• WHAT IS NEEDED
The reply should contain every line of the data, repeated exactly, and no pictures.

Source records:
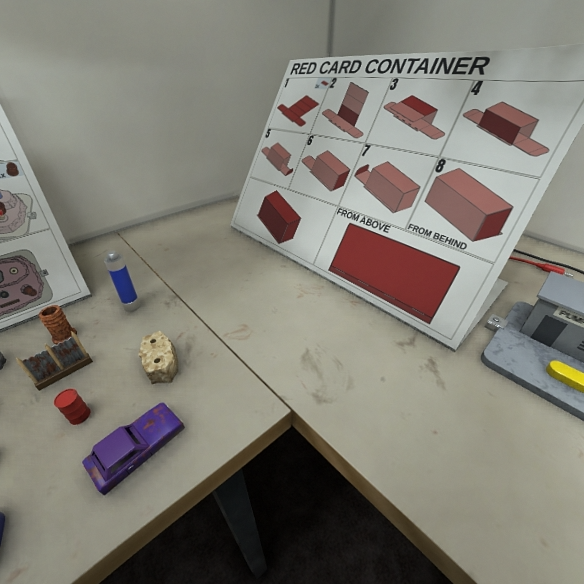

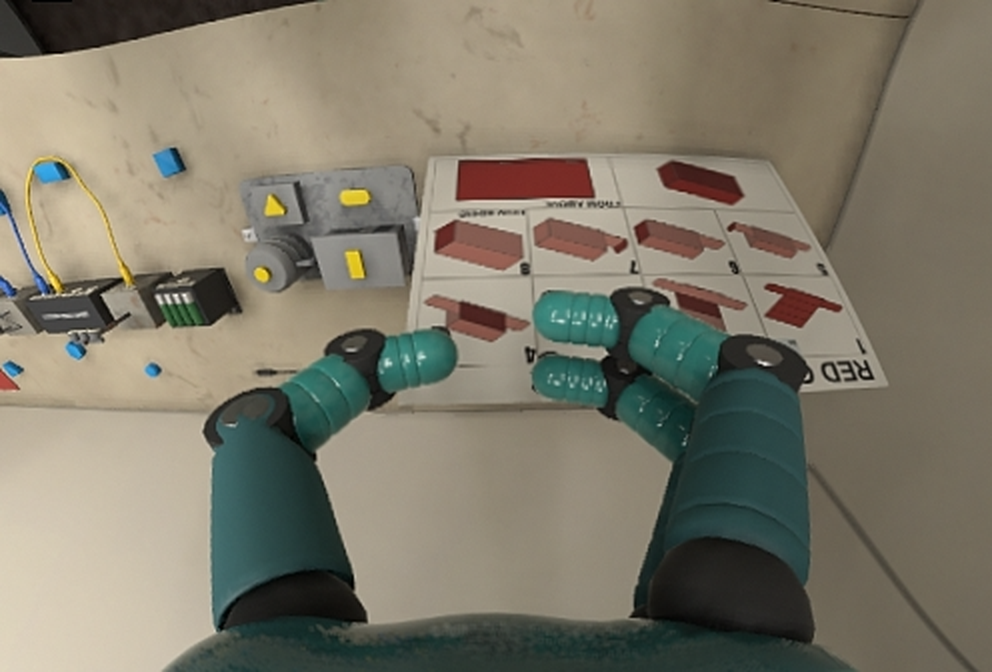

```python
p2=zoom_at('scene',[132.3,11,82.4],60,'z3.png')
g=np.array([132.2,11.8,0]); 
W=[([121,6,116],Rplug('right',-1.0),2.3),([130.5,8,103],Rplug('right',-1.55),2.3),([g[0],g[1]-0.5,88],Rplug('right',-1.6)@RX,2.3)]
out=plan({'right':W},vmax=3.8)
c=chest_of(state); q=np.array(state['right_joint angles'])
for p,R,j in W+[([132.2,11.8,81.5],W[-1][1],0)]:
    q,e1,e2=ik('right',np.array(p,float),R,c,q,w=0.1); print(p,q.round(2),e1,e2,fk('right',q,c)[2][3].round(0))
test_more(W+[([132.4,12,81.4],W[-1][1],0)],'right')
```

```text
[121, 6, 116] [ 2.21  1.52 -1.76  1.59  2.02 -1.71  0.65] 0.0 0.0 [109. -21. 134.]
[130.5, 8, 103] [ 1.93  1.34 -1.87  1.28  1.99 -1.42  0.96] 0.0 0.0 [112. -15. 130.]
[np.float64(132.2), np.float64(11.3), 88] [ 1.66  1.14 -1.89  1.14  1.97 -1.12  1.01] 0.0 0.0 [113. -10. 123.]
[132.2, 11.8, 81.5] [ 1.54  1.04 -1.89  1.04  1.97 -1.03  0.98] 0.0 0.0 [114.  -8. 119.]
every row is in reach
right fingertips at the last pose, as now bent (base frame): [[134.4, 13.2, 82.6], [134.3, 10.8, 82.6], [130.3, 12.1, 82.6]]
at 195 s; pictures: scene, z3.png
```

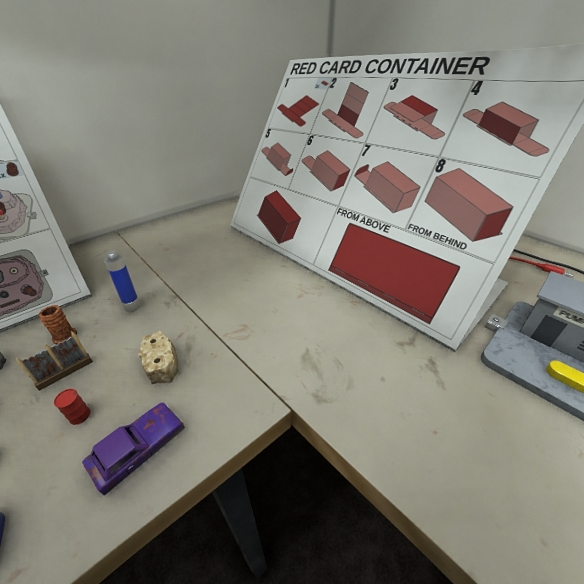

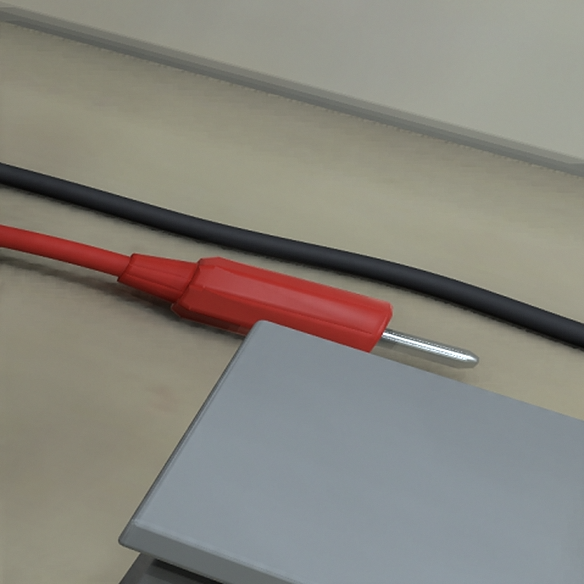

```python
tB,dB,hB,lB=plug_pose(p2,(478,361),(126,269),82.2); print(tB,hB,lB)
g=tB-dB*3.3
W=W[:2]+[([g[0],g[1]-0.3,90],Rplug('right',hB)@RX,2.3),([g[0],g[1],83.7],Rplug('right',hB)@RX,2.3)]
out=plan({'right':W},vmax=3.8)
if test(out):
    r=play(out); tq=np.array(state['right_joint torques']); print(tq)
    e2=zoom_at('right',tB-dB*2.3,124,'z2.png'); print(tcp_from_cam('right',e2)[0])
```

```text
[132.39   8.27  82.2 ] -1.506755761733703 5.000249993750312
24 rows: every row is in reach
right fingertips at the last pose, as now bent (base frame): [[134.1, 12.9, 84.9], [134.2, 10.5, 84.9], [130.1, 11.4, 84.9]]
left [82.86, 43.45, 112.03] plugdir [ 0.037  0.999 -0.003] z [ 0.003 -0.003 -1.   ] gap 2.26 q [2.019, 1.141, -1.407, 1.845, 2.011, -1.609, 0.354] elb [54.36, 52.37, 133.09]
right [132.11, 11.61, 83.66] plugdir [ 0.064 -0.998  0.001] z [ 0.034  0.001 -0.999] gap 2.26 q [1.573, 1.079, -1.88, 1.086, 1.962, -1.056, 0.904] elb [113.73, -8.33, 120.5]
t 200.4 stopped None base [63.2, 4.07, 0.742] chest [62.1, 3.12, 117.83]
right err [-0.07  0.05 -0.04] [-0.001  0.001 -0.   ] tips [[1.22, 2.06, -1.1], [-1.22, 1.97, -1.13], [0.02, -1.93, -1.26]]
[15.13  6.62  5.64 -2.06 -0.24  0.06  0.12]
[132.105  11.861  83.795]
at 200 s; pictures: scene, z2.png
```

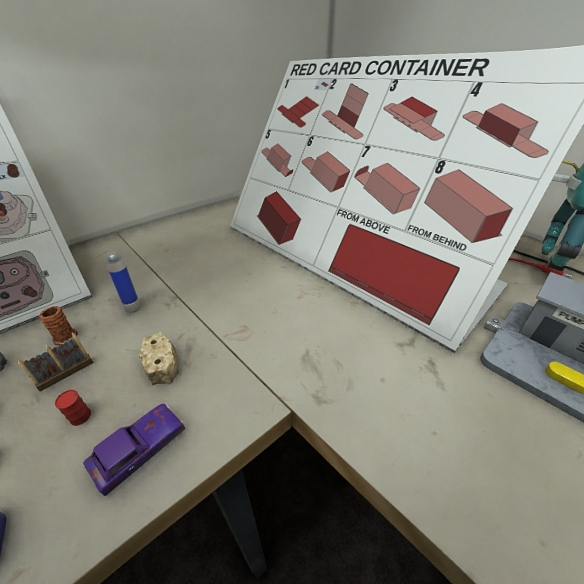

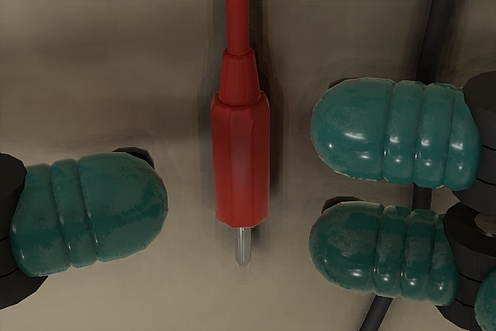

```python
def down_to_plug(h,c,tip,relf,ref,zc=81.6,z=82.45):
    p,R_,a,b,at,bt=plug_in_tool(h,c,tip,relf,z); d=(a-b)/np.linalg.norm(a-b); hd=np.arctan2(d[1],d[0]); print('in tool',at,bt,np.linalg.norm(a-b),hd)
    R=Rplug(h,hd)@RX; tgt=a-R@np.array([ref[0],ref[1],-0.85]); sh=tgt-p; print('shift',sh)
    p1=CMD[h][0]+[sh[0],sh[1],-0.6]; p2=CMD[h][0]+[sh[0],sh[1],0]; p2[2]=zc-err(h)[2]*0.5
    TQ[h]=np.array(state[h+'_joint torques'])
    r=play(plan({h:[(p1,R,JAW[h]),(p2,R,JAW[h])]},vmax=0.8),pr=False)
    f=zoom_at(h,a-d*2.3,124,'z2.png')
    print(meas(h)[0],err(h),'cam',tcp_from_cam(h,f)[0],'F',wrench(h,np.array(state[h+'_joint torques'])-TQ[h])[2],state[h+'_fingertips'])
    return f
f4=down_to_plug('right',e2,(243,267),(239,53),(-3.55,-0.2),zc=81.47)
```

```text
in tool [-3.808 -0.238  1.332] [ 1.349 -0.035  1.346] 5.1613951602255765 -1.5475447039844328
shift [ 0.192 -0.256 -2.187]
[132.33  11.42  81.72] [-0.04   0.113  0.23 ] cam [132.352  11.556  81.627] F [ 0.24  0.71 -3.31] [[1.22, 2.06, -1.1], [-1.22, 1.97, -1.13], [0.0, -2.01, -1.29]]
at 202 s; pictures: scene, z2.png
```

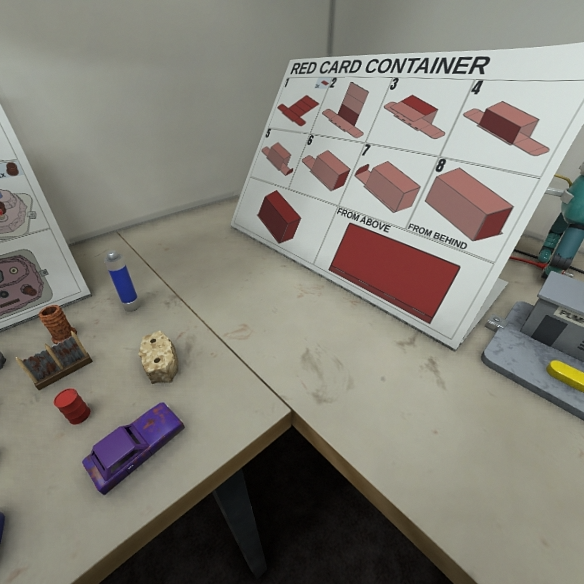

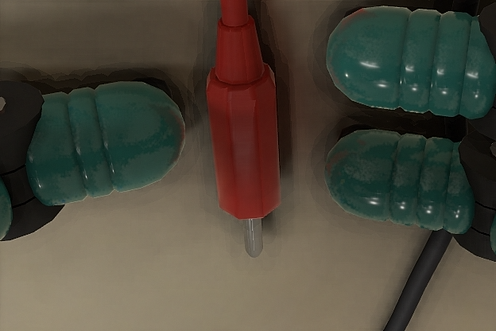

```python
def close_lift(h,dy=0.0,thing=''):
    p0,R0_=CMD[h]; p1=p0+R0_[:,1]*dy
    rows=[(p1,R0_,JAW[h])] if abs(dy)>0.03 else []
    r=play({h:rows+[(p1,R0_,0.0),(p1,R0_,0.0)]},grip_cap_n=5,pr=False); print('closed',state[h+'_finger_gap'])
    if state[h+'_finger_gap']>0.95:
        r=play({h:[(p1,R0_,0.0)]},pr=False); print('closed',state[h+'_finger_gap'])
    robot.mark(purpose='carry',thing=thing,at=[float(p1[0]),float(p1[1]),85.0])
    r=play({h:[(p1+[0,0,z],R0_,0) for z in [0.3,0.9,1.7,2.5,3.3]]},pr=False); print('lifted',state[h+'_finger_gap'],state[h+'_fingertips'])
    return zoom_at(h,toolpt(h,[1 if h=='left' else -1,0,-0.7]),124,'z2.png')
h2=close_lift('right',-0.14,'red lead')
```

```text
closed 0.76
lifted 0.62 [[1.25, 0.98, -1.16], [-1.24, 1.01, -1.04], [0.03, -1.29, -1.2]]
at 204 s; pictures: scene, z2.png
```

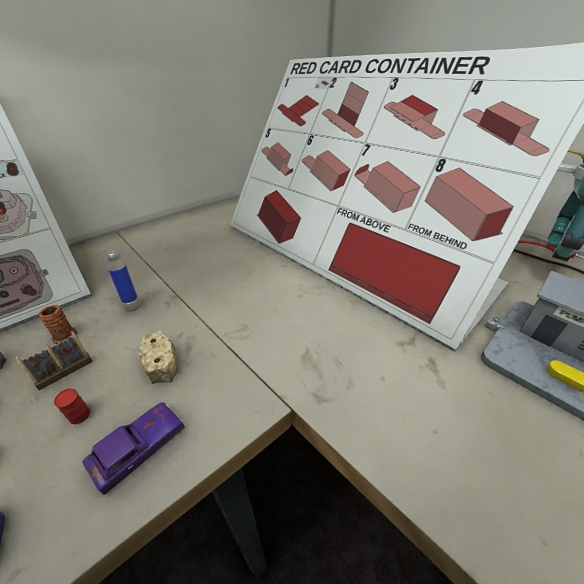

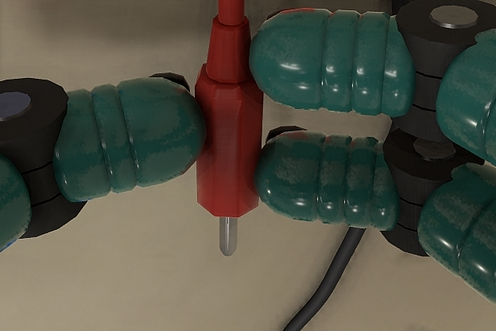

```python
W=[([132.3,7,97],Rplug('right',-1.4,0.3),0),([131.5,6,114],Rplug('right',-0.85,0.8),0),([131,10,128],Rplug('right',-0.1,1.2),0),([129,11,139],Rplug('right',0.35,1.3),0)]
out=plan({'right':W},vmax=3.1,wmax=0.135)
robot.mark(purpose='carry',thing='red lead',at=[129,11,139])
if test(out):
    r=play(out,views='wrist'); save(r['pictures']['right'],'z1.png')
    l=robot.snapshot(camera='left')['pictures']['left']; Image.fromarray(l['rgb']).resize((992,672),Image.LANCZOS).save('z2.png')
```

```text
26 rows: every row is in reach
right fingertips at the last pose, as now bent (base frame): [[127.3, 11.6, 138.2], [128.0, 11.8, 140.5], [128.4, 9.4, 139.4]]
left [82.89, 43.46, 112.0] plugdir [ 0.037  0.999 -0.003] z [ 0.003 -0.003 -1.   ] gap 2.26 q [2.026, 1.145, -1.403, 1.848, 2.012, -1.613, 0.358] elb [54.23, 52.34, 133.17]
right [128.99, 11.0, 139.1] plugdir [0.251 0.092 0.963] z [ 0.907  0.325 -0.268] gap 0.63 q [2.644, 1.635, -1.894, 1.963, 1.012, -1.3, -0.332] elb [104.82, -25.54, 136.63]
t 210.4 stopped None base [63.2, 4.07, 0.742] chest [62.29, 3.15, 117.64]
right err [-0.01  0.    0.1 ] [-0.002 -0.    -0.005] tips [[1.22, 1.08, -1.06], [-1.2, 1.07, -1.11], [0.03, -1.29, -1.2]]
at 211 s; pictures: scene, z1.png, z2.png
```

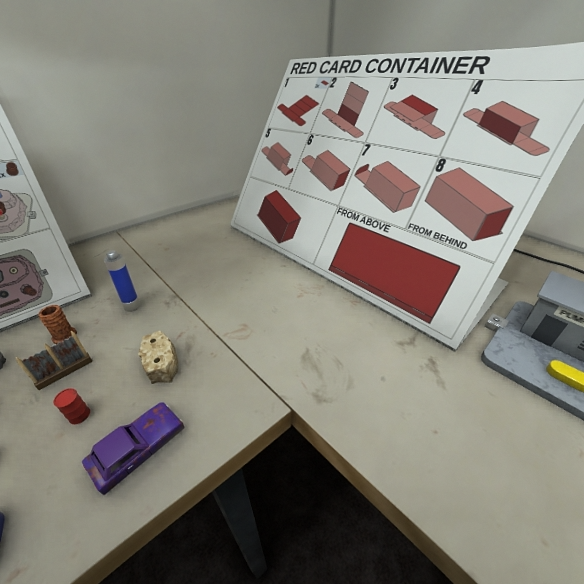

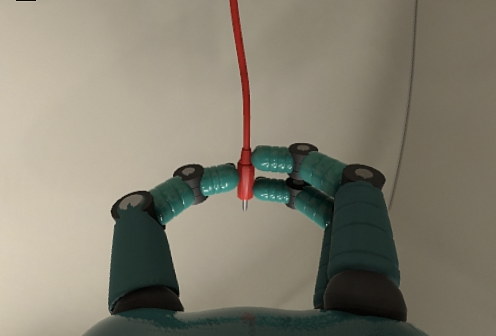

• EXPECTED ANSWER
```python
p2=zoom_at('scene',[132.3,11,82.4],60,'z3.png')
g=np.array([132.2,11.8,0]); 
W=[([121,6,116],Rplug('right',-1.0),2.3),([130.5,8,103],Rplug('right',-1.55),2.3),([g[0],g[1]-0.5,88],Rplug('right',-1.6)@RX,2.3)]
out=plan({'right':W},vmax=3.8)
c=chest_of(state); q=np.array(state['right_joint angles'])
for p,R,j in W+[([132.2,11.8,81.5],W[-1][1],0)]:
    q,e1,e2=ik('right',np.array(p,float),R,c,q,w=0.1); print(p,q.round(2),e1,e2,fk('right',q,c)[2][3].round(0))
test_more(W+[([132.4,12,81.4],W[-1][1],0)],'right')
```

```text
[121, 6, 116] [ 2.21  1.52 -1.76  1.59  2.02 -1.71  0.65] 0.0 0.0 [109. -21. 134.]
[130.5, 8, 103] [ 1.93  1.34 -1.87  1.28  1.99 -1.42  0.96] 0.0 0.0 [112. -15. 130.]
[np.float64(132.2), np.float64(11.3), 88] [ 1.66  1.14 -1.89  1.14  1.97 -1.12  1.01] 0.0 0.0 [113. -10. 123.]
[132.2, 11.8, 81.5] [ 1.54  1.04 -1.89  1.04  1.97 -1.03  0.98] 0.0 0.0 [114.  -8. 119.]
every row is in reach
right fingertips at the last pose, as now bent (base frame): [[134.4, 13.2, 82.6], [134.3, 10.8, 82.6], [130.3, 12.1, 82.6]]
at 195 s; pictures: scene, z3.png
```



```python
tB,dB,hB,lB=plug_pose(p2,(478,361),(126,269),82.2); print(tB,hB,lB)
g=tB-dB*3.3
W=W[:2]+[([g[0],g[1]-0.3,90],Rplug('right',hB)@RX,2.3),([g[0],g[1],83.7],Rplug('right',hB)@RX,2.3)]
out=plan({'right':W},vmax=3.8)
if test(out):
    r=play(out); tq=np.array(state['right_joint torques']); print(tq)
    e2=zoom_at('right',tB-dB*2.3,124,'z2.png'); print(tcp_from_cam('right',e2)[0])
```

```text
[132.39   8.27  82.2 ] -1.506755761733703 5.000249993750312
24 rows: every row is in reach
right fingertips at the last pose, as now bent (base frame): [[134.1, 12.9, 84.9], [134.2, 10.5, 84.9], [130.1, 11.4, 84.9]]
left [82.86, 43.45, 112.03] plugdir [ 0.037  0.999 -0.003] z [ 0.003 -0.003 -1.   ] gap 2.26 q [2.019, 1.141, -1.407, 1.845, 2.011, -1.609, 0.354] elb [54.36, 52.37, 133.09]
right [132.11, 11.61, 83.66] plugdir [ 0.064 -0.998  0.001] z [ 0.034  0.001 -0.999] gap 2.26 q [1.573, 1.079, -1.88, 1.086, 1.962, -1.056, 0.904] elb [113.73, -8.33, 120.5]
t 200.4 stopped None base [63.2, 4.07, 0.742] chest [62.1, 3.12, 117.83]
right err [-0.07  0.05 -0.04] [-0.001  0.001 -0.   ] tips [[1.22, 2.06, -1.1], [-1.22, 1.97, -1.13], [0.02, -1.93, -1.26]]
[15.13  6.62  5.64 -2.06 -0.24  0.06  0.12]
[132.105  11.861  83.795]
at 200 s; pictures: scene, z2.png
```



```python
def down_to_plug(h,c,tip,relf,ref,zc=81.6,z=82.45):
    p,R_,a,b,at,bt=plug_in_tool(h,c,tip,relf,z); d=(a-b)/np.linalg.norm(a-b); hd=np.arctan2(d[1],d[0]); print('in tool',at,bt,np.linalg.norm(a-b),hd)
    R=Rplug(h,hd)@RX; tgt=a-R@np.array([ref[0],ref[1],-0.85]); sh=tgt-p; print('shift',sh)
    p1=CMD[h][0]+[sh[0],sh[1],-0.6]; p2=CMD[h][0]+[sh[0],sh[1],0]; p2[2]=zc-err(h)[2]*0.5
    TQ[h]=np.array(state[h+'_joint torques'])
    r=play(plan({h:[(p1,R,JAW[h]),(p2,R,JAW[h])]},vmax=0.8),pr=False)
    f=zoom_at(h,a-d*2.3,124,'z2.png')
    print(meas(h)[0],err(h),'cam',tcp_from_cam(h,f)[0],'F',wrench(h,np.array(state[h+'_joint torques'])-TQ[h])[2],state[h+'_fingertips'])
    return f
f4=down_to_plug('right',e2,(243,267),(239,53),(-3.55,-0.2),zc=81.47)
```

```text
in tool [-3.808 -0.238  1.332] [ 1.349 -0.035  1.346] 5.1613951602255765 -1.5475447039844328
shift [ 0.192 -0.256 -2.187]
[132.33  11.42  81.72] [-0.04   0.113  0.23 ] cam [132.352  11.556  81.627] F [ 0.24  0.71 -3.31] [[1.22, 2.06, -1.1], [-1.22, 1.97, -1.13], [0.0, -2.01, -1.29]]
at 202 s; pictures: scene, z2.png
```



```python
def close_lift(h,dy=0.0,thing=''):
    p0,R0_=CMD[h]; p1=p0+R0_[:,1]*dy
    rows=[(p1,R0_,JAW[h])] if abs(dy)>0.03 else []
    r=play({h:rows+[(p1,R0_,0.0),(p1,R0_,0.0)]},grip_cap_n=5,pr=False); print('closed',state[h+'_finger_gap'])
    if state[h+'_finger_gap']>0.95:
        r=play({h:[(p1,R0_,0.0)]},pr=False); print('closed',state[h+'_finger_gap'])
    robot.mark(purpose='carry',thing=thing,at=[float(p1[0]),float(p1[1]),85.0])
    r=play({h:[(p1+[0,0,z],R0_,0) for z in [0.3,0.9,1.7,2.5,3.3]]},pr=False); print('lifted',state[h+'_finger_gap'],state[h+'_fingertips'])
    return zoom_at(h,toolpt(h,[1 if h=='left' else -1,0,-0.7]),124,'z2.png')
h2=close_lift('right',-0.14,'red lead')
```

```text
closed 0.76
lifted 0.62 [[1.25, 0.98, -1.16], [-1.24, 1.01, -1.04], [0.03, -1.29, -1.2]]
at 204 s; pictures: scene, z2.png
```



```python
W=[([132.3,7,97],Rplug('right',-1.4,0.3),0),([131.5,6,114],Rplug('right',-0.85,0.8),0),([131,10,128],Rplug('right',-0.1,1.2),0),([129,11,139],Rplug('right',0.35,1.3),0)]
out=plan({'right':W},vmax=3.1,wmax=0.135)
robot.mark(purpose='carry',thing='red lead',at=[129,11,139])
if test(out):
    r=play(out,views='wrist'); save(r['pictures']['right'],'z1.png')
    l=robot.snapshot(camera='left')['pictures']['left']; Image.fromarray(l['rgb']).resize((992,672),Image.LANCZOS).save('z2.png')
```

```text
26 rows: every row is in reach
right fingertips at the last pose, as now bent (base frame): [[127.3, 11.6, 138.2], [128.0, 11.8, 140.5], [128.4, 9.4, 139.4]]
left [82.89, 43.46, 112.0] plugdir [ 0.037  0.999 -0.003] z [ 0.003 -0.003 -1.   ] gap 2.26 q [2.026, 1.145, -1.403, 1.848, 2.012, -1.613, 0.358] elb [54.23, 52.34, 133.17]
right [128.99, 11.0, 139.1] plugdir [0.251 0.092 0.963] z [ 0.907  0.325 -0.268] gap 0.63 q [2.644, 1.635, -1.894, 1.963, 1.012, -1.3, -0.332] elb [104.82, -25.54, 136.63]
t 210.4 stopped None base [63.2, 4.07, 0.742] chest [62.29, 3.15, 117.64]
right err [-0.01  0.    0.1 ] [-0.002 -0.    -0.005] tips [[1.22, 1.08, -1.06], [-1.2, 1.07, -1.11], [0.03, -1.29, -1.2]]
at 211 s; pictures: scene, z1.png, z2.png
```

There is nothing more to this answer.